Droit à l'orientation : quelles suites au rapport du Défenseur des droits
Question de :
M. Stéphane Peu
Seine-Saint-Denis (2e circonscription) - Gauche Démocrate et Républicaine
M. Stéphane Peu interroge Mme la ministre d'État, ministre de l'éducation nationale, de l'enseignement supérieur et de la recherche sur les entraves constatées dans l'application du droit à l'orientation dans l'enseignement secondaire. Alors que le droit au conseil en orientation et à l'information est garantie par le code de l'éducation, celui-ci est largement mis à mal dans son application. Un constat fait dans de nombreuses études réalisées ces dernières années et encore tout récemment par le Défenseur des droits dans un rapport qu'il a rendu public le 3 juin 2025. Intitulé « Le droit à l'orientation dans l'enseignement secondaire : un droit à déployer pour tous les jeunes », le Défenseur des droits dénonce les limites du système d'orientation actuel et ses conséquences pour des milliers de jeunes. Une situation qui s'explique par une multitude de raisons comme le manque cruel de personnels spécialisés et formés, des stéréotypes liés au genre et aux origines socio-économiques. Pourtant, l'orientation est primordiale pour la jeunesse, elle permet de bâtir son avenir et, ce faisant, celui du pays.

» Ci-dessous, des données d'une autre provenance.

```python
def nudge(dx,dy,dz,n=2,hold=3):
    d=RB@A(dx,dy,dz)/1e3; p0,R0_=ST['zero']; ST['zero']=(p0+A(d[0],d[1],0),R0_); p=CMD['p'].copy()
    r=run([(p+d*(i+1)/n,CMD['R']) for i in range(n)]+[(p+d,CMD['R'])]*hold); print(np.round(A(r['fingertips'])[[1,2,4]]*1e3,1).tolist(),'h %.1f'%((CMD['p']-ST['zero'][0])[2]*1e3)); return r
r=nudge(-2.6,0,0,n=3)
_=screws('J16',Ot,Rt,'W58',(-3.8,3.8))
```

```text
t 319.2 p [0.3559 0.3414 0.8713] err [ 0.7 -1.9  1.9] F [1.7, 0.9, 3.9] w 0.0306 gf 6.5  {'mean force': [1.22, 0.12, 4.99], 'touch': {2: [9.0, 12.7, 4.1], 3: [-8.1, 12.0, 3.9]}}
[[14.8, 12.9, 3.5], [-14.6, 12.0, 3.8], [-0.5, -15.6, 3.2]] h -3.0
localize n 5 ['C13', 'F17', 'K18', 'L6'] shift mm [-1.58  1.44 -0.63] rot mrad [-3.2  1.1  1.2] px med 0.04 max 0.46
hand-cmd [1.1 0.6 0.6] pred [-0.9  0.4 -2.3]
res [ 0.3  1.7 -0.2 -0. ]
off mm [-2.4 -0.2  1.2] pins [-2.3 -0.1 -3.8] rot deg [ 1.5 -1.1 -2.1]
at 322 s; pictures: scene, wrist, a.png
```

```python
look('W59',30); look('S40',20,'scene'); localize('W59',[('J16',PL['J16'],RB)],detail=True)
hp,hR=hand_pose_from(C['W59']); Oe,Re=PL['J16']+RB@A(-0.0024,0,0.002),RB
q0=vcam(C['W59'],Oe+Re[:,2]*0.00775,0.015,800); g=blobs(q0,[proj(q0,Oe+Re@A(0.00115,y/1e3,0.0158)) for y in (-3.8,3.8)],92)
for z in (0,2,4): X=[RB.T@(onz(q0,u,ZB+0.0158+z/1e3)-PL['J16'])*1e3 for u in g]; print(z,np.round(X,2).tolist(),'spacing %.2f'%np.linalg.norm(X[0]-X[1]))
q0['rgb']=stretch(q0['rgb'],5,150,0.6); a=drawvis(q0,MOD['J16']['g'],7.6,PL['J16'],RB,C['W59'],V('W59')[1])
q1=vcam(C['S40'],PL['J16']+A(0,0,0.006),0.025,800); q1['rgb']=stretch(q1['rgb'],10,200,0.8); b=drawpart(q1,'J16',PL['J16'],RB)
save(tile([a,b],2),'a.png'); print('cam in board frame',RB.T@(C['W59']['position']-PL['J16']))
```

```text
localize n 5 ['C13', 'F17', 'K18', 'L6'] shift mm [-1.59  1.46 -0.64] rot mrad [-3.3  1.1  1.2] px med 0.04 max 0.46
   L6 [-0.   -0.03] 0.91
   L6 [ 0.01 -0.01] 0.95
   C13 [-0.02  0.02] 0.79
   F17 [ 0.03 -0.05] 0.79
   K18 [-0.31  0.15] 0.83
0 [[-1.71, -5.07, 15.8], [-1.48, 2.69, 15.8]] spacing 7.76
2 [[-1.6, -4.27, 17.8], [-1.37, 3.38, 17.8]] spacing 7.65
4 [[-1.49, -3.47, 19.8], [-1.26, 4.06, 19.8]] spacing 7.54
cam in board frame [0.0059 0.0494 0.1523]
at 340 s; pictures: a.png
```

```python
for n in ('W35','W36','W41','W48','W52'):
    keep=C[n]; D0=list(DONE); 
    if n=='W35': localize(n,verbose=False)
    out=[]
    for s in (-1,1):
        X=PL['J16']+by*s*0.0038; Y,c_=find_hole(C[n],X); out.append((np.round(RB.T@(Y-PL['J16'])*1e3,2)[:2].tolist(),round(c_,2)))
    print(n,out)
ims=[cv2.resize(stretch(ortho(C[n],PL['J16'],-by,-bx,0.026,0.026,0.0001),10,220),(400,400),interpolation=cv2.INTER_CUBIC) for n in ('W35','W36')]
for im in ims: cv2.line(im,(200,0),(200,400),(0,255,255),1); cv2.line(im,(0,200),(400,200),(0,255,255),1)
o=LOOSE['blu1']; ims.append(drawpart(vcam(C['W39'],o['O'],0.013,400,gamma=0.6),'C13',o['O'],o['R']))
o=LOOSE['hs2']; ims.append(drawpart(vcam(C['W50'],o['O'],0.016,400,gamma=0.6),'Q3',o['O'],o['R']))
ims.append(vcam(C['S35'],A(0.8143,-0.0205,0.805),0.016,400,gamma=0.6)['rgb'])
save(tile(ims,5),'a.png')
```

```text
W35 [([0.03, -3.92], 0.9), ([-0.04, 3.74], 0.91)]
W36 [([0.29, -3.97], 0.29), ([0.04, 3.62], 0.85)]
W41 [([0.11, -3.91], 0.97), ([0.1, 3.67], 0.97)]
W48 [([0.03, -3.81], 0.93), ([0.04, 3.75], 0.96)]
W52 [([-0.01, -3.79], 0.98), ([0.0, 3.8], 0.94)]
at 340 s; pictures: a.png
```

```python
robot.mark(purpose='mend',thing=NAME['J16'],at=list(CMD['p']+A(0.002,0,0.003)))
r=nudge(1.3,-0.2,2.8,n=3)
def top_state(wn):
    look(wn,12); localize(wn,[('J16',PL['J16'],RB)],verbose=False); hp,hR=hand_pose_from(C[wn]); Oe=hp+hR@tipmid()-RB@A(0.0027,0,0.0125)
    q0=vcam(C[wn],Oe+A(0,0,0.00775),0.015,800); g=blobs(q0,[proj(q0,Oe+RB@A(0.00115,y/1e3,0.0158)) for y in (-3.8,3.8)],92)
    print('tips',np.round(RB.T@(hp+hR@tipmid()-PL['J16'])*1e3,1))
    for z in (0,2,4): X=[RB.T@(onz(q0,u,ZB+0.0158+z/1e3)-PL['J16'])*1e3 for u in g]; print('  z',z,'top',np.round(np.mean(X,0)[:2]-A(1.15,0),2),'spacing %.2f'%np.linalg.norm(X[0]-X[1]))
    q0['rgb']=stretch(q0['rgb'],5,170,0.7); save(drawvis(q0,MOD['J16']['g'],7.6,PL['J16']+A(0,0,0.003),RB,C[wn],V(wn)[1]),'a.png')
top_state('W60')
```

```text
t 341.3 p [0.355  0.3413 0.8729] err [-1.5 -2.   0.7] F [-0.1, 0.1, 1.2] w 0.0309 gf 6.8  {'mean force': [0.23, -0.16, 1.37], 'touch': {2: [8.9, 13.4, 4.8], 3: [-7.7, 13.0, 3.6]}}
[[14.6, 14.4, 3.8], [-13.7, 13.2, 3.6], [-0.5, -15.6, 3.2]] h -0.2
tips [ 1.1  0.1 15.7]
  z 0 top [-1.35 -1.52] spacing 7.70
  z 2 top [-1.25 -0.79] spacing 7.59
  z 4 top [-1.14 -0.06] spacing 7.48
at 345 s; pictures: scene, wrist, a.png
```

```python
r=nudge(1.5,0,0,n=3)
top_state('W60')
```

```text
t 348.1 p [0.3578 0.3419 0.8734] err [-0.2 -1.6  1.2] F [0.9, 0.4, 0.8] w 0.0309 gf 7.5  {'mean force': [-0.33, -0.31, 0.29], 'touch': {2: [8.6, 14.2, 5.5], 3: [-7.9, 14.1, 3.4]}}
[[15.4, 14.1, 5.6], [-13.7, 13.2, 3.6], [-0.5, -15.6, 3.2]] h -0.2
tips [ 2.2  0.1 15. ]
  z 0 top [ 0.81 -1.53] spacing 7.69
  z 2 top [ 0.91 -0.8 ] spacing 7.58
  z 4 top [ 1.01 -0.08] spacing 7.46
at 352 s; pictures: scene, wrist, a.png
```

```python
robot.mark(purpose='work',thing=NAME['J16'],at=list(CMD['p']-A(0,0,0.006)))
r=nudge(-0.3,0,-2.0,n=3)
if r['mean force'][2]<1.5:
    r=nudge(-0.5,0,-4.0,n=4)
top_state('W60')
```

Ce rapport du Défenseur des droits formule soixante-dix recommandations visant à réformer le système actuel en s'attachant à lever les contraintes de gouvernance et de coordination entre les acteurs en charge de l'orientation, à garantir aux jeunes un parcours d'orientation choisi et éclairé et à lutter contre les inégalités, les discriminations et le poids des représentations en orientation. Il lui demande donc comment elle envisage de donner une suite à ce rapport émanant de cette autorité administrative indépendante inscrite dans la Constitution.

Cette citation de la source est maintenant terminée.